Я ненавижу работать. Удивительно, как я раньше этого не понимал. Я ненавижу саму необходимость загружать свои мозги чем-то, кроме того, что мне нужно. Людей я вообще терпеть не могу, с чего я взял, что я общительный? Почему они все не оставят меня в покое и не дадут мне просто подумать о том, о чем мне хочется. Ник меня вчера трахал до полуночи. Это не так, то не эдак. Вот подумай, как поменять сценарий, чтобы нам дали Оскара не только за то, как героиня задницей крутит, но и за достоверность. Какая, к чертовой матери, достоверность, у них там все с ног на голову. Интересно, я сам смог бы снять фильм? Правдивый, настоящий фильм о всех этих ужасах? И вот хочет он человеческое жертвоприношение, вынь ему да положь. И не понимает же, козел, что это не то, когда красивую девственницу в белом шелке раскладывают на алтаре, а она изгибается и трепещет ресницами. Это дело грязное, кровавое и страшное. Особенно если учесть, что в жертву чаще всего приносили некрещеных младенцев, а вовсе никаких не девственниц. Мне еще и этот сценарий переписывать. У них есть сценарист, оставьте все меня, у меня тяжелая душевная травма.
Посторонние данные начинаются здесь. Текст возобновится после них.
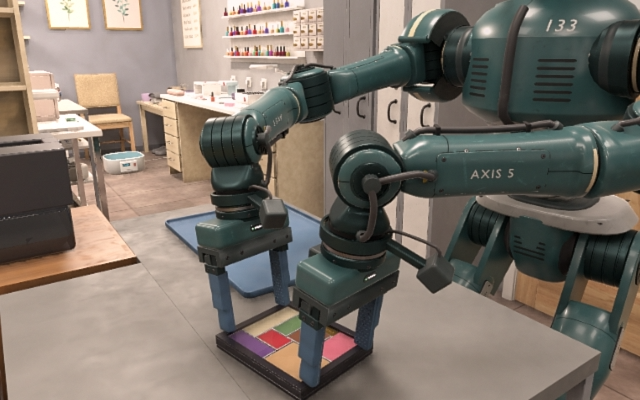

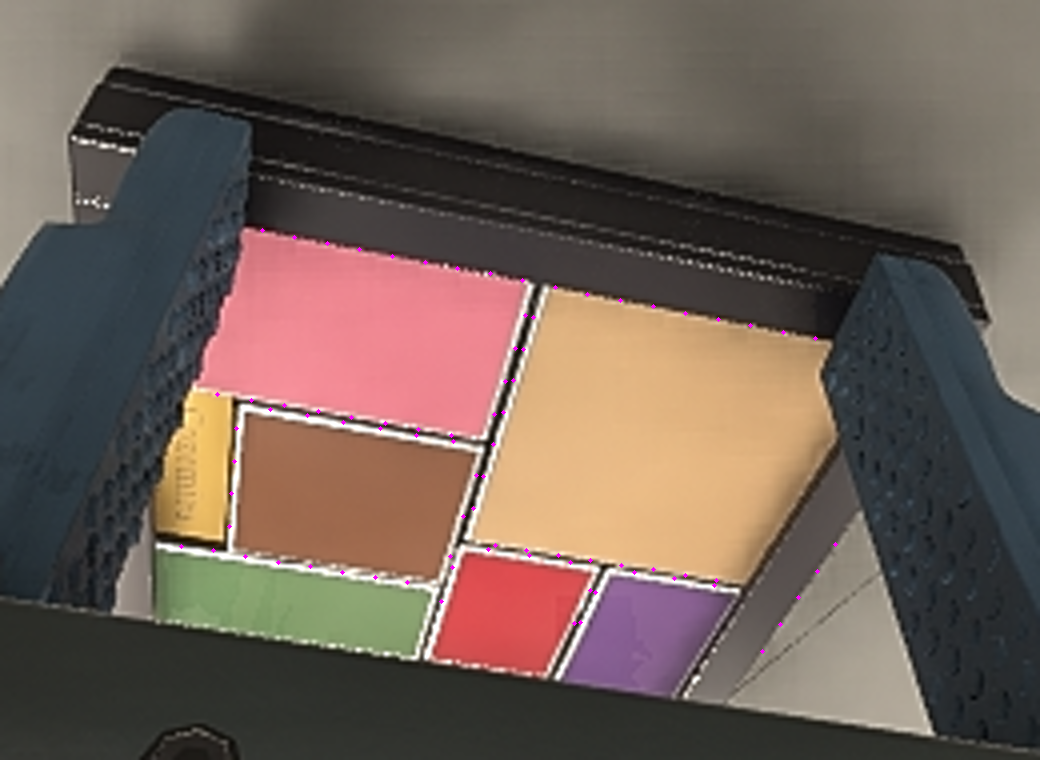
Хотя о чем я, собственно. Я ведь все знал. Все знал с самого начала, я это знал, и когда он трахал меня. Надо сказать большое спасибо, что он вообще это сделал и мне теперь есть, что вспомнить. Когда буду мастурбировать в сортире. И это, к сожалению, не шутка. Когда я вспоминаю, как он шептал мне на ухо, какой я красивый, как я нравлюсь ему, я готов кончить. А с другой стороны, мне хочется плакать от мысли, что это все вранье и больше не повторится. Что я его больше не увижу. А если и приведет Господь, то он и не взглянет на меня. То есть, наверное, он не забыл, что я ему жизнь спас, но про то, как мы трахались, точно уже не помнит. Да у него таких, как я, может быть сколько угодно, только бровью поведи. Почему я такой слабак? Почему я не смог устоять? Вот и мучайся теперь, козел несчастный. И ведь есть же счастливчики, которые могут после такого дела снять кого-нибудь и выпустить пар. А я вот не мог. Теперь буду страдать, как последний идиот, неизвестно сколько. Я ведь даже фамилии его не знаю. Не знаю, кто он. Может, он убийца.
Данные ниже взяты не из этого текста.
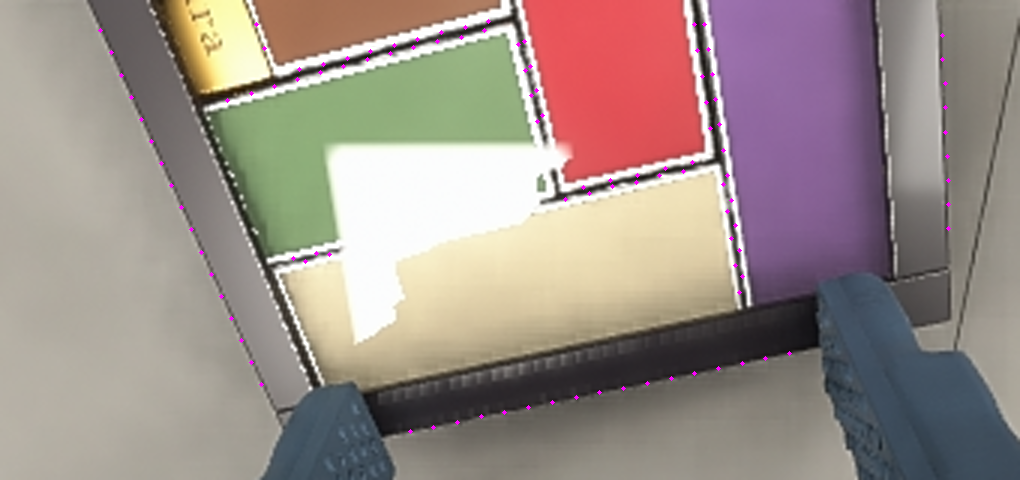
Впрочем, какая разница. Мне он все равно не достанется, у него есть, небось, подруга, и, может, даже он ей про меня рассказал, радостно хохоча. Вот, правильно, ковыряй свои раны, если заняться нечем. И все-таки, как же он хорош. Какие у него глаза. А самое главное даже не это. В нем есть что-то, сила и одновременно нежность, он не просто красавчик, этакая секс-машина, который трахает кого угодно и думает только о том, как бы кайф словить. Он это делал так, что я понимал, он думает о моем наслаждении и думает о нем по-настоящему. Я помню выражение его лица, когда я кончал ему в рот. Он следил за мной с какой-то дикой пристальностью, ему было важно мое удовольствие, ему самому было хорошо от него. И ни хрена из этого у меня больше никогда не будет. Ладно, надо кончать дурить.

И вообще, надо завтра съездить в библиотеку и посмотреть там про Книгу Листьев. Зачем она ему? Может, он сатанист? Если б хотя бы знать, кто он. Так ведь и свихнуться можно. И зовут его отлично. Тони. Тони, любовь моя. Осталось только нарисовать сердце, пробитое стрелой, и меня можно будет принять в хороший пансион для девиц. Завтра пойду за книжкой.